The Combination of an In-Beam PET Scanner with a Rotating Beam Delivery for Ion Tumour Therapy B,E
P. Crespo1, K. Lauckner1, W. Enghardt

Over the past three years the PET camera installed at the tumour therapy facility in GSI has proven its capability of contributing to the quality assurance of 12C radiotherapy [1]. In this report, we present the first studies concerning the PET camera design and implementation onto a dedicated hospital-based ion beam facility for cancer therapy, proposed to be built in Heidelberg [2] due to the promising results achieved with the GSI pilot project [3]. In the proposed facility, due to the presence of a rotating gantry which will deliver the heavy ion beam - thus satisfying an important medical need [4], the flexibility of the PET camera must be enhanced so that it does not collide with the patient or the couch nor with the beam gantry, as well as it allows a fast access of the physicians to the patient.

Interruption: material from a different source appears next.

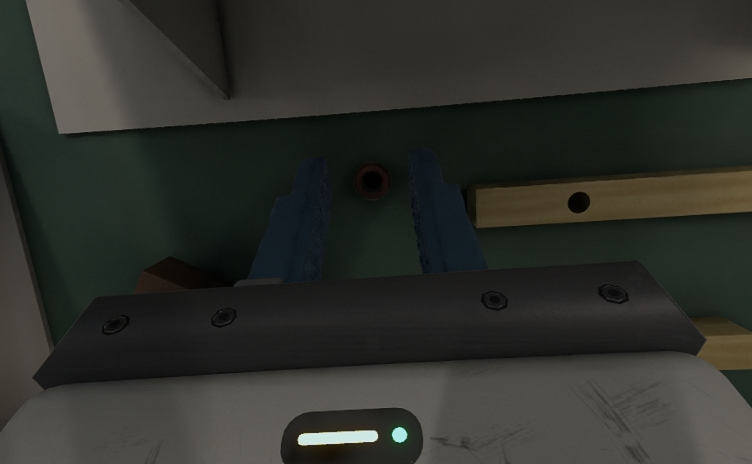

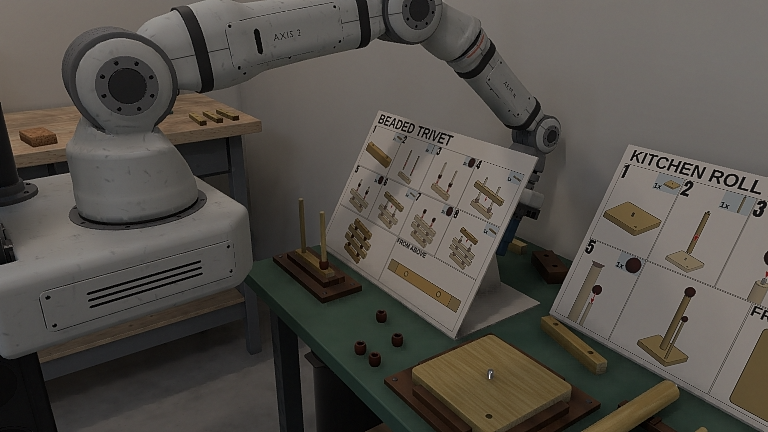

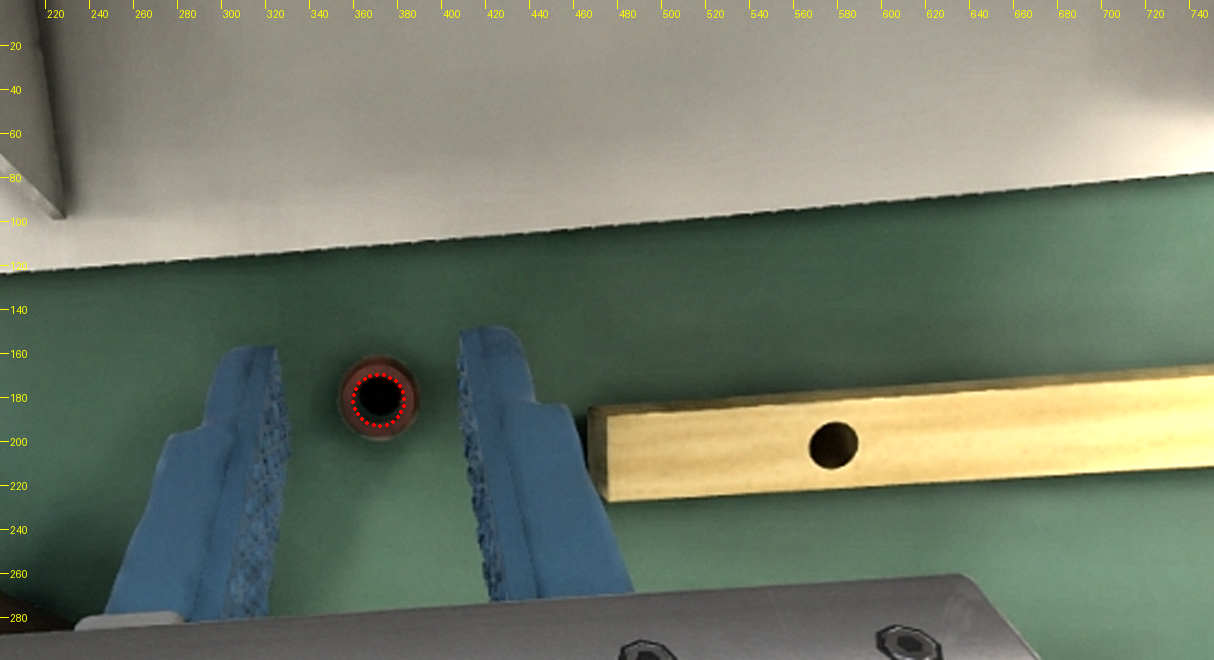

Figures 1 and 2 depict possible PET scanner implementations. In Fig. 1, the scanner moves along the patient couch and, thus, can be positioned around the region being irradiated. An aperture on the tomograph ring allows the beam to pass through without touching the g-ray detectors. This configuration can provide a full coverage of the volume under observation if the scanner rotates 180° around its axial direction (ZPET) during the beam extraction cycle (spill off, ~  2 s). This detail, besides being relevant for the image quality, is also important for a quantitative analysis of the measured b+-activity. If typical dimensions of a PET scanner are applied, an aperture of 30 cm for the beam is considered (param. 7) and the distance between the scanner and its support ring is 40 cm (param. 10), the map plotted in Fig. 3 is obtained. The black and dark grey areas correspond to beam gantry and patient couch angle combinations not suitable for therapy because the beam penetrates the patient through the trunk of the body (caudo-cranial direction). The angle combinations mapped in light grey are free for irradiation only if the beam leaving the target volume does not activate substantially the scanner support structure. In this configuration the scanner never approaches the patient.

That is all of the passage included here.